Sunday, September 27, 2015

Network shows that in 40 years, we have not evolved much

I feel Coke!
 I  n 1976, Network was released with the premise: "Prepare yourself for a perfectly outrageous motion picture."

As a fan of "All in the Family", I grew up watching television in the seventies, when sitting down in front of a heavy glass screen that emitted sights and sounds that we counted on to entertain us was considered almost like an epic event.

We were led by "prime-time" television and, for the most part, our days were scheduled around it.

I remember running home so I would not miss Six Million Dollar Man just as vividly as my dad camping out in front of our "big-screen" watching Archie (Carroll O'Connor) insult Meathead (Rob Reiner) like it was his birthright.

What was considered outrageous forty years ago, both thankfully and unfortunately, can now be considered as normal.

Take Network's main female character Diana Christensen (Faye Dunaway), the head of the United Broadcasting System's (UBS) programming department, and have her collide with the station's news division president Max Schumaker (William Holden) and one would think that in their romance set in the 70's, Max would have been the leader.

Not so! It can be argued that in Network, watching a female character played by the sexy Dunaway screw over—both physically and mentally—a supposedly powerful executive played by a big-time actor like Holden, was considered outrageous at the time. 

Now strong and manipulative female characters are commonplace in many of today's TV shows and blockbuster movies. 

Sigourney Weaver was transformed into Rambo in James Cameron's Aliens, Gillian Anderson of X-Files fame plays a sexy detective and a manipulator of men in the Netflix show The Fall, and most recently, Charlize Theron is the powerful, ass-kicking hero in Mad Max: Fury Road where Max is more or less just a sidekick. Thankfully, that has happened.

In the words of Ellen Ripley—the hero in the now-20-year-old film Aliens—"Fucking each other over for a goddamn percentage" is thought of as a normal thing today.

Ripley blasted out this famous line after discovering her human boss is perhaps more of a slimebucket than the horrific creatures she is battling.

We say it every day in the workplace, particularly in the corporate world.

"Competition," some call it; "The price of doing business" others will say. Still, hardly anyone is thrown in prison for committing this accepted sin.

After being asked by her boss what to do with Howard Beale (Network's incredibly articulate, influential yet deranged UBS anchor man who get used, abused, and misused all in the name of money), Faye Dunaway coldly says "I don't see how we have any options, Frank—let's kill the son-of-a-bitch."

This, after his ratings drop.

As for us, the TV-, Netflix-watching, YouTube-guzzling, Internet voyeurs of today? We're worse than we were 40 years ago.

As was the case in Network, we are still ruled and influenced by the media and we want them to push acceptable limits until they explode.

We want blood, violence, sex, drama, action but, we want it now now now!!!

The problem is, that we CAN now get it NOW NOW NOW! We don't care how we get it, we don't care who is exploited, which geniuses take the fall, which smooth and wise-talkers go down, or who gets killed.
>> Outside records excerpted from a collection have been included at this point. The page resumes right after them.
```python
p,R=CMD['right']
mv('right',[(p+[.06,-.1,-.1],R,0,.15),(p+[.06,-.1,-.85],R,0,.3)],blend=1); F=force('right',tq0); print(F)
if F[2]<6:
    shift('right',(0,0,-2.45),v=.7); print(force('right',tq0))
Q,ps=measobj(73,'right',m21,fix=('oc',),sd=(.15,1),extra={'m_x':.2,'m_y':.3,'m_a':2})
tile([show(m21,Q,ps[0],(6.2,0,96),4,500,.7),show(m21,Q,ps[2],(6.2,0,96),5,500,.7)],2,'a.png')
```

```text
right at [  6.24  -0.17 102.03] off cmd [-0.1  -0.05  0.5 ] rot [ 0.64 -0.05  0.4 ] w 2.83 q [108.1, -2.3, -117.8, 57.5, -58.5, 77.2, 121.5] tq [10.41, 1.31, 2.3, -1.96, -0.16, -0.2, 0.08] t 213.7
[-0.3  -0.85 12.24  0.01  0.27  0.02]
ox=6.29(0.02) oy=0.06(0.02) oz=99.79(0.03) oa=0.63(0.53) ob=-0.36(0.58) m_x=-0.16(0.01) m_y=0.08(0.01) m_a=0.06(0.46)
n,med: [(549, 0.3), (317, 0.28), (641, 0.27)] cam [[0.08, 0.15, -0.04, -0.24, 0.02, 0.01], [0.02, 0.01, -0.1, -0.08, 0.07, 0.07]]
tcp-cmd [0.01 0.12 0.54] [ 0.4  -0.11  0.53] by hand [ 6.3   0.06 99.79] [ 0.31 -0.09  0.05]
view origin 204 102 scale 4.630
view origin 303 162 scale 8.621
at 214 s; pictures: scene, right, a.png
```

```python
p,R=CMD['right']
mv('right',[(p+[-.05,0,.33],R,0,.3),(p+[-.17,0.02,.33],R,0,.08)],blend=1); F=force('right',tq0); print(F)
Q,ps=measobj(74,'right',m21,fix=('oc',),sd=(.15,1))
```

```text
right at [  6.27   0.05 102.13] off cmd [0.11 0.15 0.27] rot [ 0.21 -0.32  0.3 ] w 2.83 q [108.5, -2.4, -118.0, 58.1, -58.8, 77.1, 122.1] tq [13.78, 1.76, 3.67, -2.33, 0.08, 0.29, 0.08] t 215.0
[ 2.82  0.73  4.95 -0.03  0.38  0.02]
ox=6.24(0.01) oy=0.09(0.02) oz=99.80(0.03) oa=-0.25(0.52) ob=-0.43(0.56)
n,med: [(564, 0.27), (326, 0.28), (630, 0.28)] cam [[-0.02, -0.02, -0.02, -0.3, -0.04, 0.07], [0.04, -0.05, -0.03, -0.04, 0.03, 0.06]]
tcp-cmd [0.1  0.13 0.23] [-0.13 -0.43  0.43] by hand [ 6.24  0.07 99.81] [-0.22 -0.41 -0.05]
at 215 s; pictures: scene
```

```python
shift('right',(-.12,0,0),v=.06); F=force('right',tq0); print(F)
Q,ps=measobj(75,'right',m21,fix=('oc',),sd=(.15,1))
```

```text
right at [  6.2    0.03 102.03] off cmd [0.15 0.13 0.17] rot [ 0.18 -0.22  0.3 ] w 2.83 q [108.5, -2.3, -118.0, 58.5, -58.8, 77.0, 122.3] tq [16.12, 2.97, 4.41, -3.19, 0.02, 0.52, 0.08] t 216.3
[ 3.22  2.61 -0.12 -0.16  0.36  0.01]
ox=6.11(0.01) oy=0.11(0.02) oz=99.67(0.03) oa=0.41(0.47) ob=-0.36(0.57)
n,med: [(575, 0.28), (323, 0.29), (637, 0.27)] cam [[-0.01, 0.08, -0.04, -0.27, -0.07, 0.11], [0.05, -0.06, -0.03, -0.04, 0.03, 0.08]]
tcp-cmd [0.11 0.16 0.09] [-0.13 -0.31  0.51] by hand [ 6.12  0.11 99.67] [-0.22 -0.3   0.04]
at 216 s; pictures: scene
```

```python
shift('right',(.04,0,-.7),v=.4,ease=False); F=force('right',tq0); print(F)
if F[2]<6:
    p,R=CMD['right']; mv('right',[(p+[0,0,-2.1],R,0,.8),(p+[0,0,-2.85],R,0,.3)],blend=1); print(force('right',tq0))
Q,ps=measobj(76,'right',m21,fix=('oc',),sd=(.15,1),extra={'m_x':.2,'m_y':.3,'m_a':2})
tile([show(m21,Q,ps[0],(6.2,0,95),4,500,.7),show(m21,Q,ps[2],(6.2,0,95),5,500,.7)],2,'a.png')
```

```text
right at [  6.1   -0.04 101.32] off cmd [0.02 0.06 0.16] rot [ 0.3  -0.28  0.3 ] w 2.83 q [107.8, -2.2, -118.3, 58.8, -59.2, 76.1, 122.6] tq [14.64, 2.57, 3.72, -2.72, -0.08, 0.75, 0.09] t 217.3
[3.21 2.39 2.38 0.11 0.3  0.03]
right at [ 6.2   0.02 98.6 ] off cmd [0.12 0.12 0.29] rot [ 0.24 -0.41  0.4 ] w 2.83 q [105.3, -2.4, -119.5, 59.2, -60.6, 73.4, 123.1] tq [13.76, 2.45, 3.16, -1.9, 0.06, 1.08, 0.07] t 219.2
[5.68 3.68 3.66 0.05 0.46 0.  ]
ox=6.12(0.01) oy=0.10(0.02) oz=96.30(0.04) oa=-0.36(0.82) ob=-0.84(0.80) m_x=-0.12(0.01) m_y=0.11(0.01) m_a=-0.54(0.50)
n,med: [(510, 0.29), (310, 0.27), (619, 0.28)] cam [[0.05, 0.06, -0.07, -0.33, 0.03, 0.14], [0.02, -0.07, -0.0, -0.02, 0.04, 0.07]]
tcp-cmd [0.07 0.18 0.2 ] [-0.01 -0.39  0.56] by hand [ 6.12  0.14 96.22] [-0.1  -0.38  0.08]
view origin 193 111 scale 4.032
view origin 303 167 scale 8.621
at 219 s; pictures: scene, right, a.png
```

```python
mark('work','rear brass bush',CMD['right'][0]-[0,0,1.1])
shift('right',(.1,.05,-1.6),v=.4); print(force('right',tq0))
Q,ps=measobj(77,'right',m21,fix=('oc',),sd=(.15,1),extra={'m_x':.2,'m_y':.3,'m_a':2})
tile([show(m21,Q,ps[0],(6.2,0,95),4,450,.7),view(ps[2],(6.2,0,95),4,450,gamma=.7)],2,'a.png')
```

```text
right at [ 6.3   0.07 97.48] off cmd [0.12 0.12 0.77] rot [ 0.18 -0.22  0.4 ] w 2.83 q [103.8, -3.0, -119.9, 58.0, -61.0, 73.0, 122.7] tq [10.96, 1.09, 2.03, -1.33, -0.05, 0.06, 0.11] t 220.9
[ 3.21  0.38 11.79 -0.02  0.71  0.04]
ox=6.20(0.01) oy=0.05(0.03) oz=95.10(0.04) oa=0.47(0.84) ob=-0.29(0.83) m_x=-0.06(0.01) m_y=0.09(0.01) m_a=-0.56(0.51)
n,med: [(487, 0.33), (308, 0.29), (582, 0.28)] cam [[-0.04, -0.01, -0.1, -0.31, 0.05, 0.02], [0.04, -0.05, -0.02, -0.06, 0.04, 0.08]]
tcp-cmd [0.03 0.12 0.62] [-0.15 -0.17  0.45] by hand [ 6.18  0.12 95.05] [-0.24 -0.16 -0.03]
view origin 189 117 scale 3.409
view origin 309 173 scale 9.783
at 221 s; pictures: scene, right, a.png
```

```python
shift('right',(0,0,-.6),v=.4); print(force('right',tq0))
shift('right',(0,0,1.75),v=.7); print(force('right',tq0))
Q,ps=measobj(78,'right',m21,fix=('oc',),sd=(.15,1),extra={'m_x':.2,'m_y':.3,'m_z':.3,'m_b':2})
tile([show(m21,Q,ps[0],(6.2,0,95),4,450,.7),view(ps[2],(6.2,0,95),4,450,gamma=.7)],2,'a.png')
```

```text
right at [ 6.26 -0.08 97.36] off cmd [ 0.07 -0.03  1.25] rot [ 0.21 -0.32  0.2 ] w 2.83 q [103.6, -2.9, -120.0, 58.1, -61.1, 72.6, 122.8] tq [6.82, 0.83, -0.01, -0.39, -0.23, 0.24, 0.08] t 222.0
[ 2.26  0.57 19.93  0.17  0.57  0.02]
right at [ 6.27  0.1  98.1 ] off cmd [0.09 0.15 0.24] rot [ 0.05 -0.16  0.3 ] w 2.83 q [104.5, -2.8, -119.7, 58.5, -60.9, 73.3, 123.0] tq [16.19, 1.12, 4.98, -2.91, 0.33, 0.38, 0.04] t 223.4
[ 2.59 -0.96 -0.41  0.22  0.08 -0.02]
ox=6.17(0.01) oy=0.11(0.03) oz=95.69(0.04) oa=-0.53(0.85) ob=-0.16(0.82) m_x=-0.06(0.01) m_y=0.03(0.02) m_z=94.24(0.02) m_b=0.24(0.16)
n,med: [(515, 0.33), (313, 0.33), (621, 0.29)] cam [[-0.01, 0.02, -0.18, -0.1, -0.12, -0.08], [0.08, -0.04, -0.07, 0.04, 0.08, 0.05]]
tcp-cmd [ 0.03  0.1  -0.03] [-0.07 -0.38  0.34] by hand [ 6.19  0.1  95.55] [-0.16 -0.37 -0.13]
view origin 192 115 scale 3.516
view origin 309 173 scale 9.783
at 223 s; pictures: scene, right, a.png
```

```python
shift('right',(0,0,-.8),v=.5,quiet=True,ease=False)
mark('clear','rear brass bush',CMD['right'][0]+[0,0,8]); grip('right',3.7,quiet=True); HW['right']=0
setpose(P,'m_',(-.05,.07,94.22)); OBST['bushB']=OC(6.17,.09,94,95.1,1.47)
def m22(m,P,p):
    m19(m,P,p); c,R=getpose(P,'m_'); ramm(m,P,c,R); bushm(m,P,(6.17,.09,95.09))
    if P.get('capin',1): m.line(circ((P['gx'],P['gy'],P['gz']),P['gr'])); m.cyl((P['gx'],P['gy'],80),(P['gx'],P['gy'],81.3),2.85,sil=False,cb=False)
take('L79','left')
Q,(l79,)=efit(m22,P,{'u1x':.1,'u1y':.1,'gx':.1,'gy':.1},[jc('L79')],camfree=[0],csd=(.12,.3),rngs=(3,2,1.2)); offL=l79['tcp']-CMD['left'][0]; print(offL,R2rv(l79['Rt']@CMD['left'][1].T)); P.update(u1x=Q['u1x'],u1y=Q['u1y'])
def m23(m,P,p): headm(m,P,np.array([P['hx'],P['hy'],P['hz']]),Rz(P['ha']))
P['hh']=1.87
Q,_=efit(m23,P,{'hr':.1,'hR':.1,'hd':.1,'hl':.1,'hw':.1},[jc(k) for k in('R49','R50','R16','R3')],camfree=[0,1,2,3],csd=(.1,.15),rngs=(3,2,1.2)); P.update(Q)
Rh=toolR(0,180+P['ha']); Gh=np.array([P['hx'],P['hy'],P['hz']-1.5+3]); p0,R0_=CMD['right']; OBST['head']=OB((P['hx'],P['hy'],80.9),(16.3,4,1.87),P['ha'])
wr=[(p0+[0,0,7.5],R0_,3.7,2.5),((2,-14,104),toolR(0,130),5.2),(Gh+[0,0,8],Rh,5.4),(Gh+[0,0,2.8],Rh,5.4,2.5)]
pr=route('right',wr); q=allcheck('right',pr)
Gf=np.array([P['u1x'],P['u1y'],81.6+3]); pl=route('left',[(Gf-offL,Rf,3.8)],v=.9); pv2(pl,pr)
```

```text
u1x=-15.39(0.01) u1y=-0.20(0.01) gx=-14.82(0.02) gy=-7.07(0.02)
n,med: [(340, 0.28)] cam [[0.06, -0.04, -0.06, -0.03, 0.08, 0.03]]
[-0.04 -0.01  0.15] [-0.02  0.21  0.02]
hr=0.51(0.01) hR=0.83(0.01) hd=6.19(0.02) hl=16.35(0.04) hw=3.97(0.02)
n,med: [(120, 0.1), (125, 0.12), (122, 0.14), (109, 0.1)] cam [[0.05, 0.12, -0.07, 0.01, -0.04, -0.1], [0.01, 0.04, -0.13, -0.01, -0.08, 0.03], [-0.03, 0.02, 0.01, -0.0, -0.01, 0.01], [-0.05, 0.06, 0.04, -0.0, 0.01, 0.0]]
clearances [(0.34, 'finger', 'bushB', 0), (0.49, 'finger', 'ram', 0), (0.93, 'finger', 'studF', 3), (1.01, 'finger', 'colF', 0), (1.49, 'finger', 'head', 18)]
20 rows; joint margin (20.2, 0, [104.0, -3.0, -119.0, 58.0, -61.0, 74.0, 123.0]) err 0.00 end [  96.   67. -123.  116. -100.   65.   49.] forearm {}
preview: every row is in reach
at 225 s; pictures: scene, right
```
As long as characters like Network's Howard Beale can be seen on whatever handheld abomination we are fond of, even when we are driving, even when we are at the dinner table, even when we are making love, we are satisfied.

Perhaps one day, if the zombies take over (we just love our zombies! The more guts spilled on TV, the better) and we are forced to go back into the days when phones and voyeurism did not go hand in hand, we will understand the meaning of what is considered "outrageous" again.